NEW YORK ( TheStreet) -- Simmons First National Corporation (Nasdaq: SFNC) has been downgraded by TheStreet Ratings from buy to hold. Among the primary strengths of the company is its expanding profit margins over time. At the same time, however, we also find weaknesses including a generally disappointing performance in the stock itself, deteriorating net income and disappointing return on equity. Highlights from the ratings report include:
- The gross profit margin for SIMMONS FIRST NATL CP is currently very high, coming in at 83.20%. It has increased from the same quarter the previous year. Along with this, the net profit margin of 14.10% is above that of the industry average.
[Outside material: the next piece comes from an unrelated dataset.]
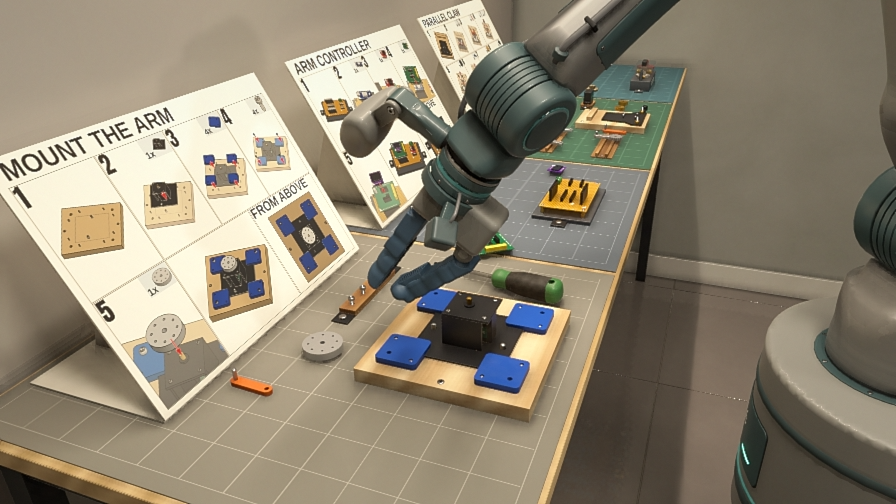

- SFNC, with its decline in revenue, underperformed when compared the industry average of 3.3%. Since the same quarter one year prior, revenues slightly dropped by 8.2%. Weakness in the company's revenue seems to have hurt the bottom line, decreasing earnings per share.
- SIMMONS FIRST NATL CP has exprienced a steep decline in earnings per share in the most recent quarter in comparison to its performance from the same quarter a year ago. The company has reported a trend of declining earnings per share over the past two years. However, the consensus estimate suggests that this trend should reverse in the coming year. During the past fiscal year, SIMMONS FIRST NATL CP reported lower earnings of $1.47 versus $2.15 in the prior year. This year, the market expects an improvement in earnings ($1.64 versus $1.47).
- Net operating cash flow has significantly decreased to $5.42 million or 73.03% when compared to the same quarter last year. In addition, when comparing to the industry average, the firm's growth rate is much lower.
- The share price of SIMMONS FIRST NATL CP has not done very well: it is down 5.75% and has underperformed the S&P 500, in part reflecting the company's sharply declining earnings per share when compared to the year-earlier quarter. Looking ahead, other than the push or pull of the broad market, we do not see anything in the company's numbers that may help reverse the decline experienced over the past 12 months. Despite the past decline, the stock is still selling for more than most others in its industry.